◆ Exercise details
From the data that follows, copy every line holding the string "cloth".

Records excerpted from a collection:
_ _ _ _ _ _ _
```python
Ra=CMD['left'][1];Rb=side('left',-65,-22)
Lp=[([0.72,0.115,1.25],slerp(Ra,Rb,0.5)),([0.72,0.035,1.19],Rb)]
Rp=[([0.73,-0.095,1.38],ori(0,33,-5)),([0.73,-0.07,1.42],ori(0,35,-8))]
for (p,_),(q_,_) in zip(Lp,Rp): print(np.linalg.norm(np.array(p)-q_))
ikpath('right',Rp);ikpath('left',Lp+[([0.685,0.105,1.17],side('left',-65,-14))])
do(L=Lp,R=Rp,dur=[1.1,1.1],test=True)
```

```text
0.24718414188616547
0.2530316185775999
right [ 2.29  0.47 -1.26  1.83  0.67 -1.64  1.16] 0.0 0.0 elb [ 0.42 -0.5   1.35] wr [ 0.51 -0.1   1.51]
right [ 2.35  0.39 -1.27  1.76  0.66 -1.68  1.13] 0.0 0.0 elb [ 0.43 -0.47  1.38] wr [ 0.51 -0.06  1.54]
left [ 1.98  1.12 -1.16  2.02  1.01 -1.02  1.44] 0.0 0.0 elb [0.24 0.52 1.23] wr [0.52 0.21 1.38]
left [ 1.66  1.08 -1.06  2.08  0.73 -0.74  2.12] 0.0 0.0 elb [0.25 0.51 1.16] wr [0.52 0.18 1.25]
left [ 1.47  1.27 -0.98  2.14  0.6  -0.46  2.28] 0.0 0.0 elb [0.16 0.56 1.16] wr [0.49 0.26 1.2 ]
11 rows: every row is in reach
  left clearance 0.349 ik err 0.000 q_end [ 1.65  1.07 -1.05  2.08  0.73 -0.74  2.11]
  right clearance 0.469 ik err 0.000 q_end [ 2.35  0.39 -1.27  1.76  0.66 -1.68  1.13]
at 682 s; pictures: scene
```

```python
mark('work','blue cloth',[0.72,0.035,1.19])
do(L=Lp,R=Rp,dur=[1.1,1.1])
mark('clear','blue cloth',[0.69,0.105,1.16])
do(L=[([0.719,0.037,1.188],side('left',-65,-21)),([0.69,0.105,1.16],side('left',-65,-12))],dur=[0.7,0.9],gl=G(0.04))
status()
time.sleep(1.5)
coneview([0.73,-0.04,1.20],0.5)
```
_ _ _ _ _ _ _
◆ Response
mark('work','blue cloth',[0.72,0.035,1.19])
mark('clear','blue cloth',[0.69,0.105,1.16])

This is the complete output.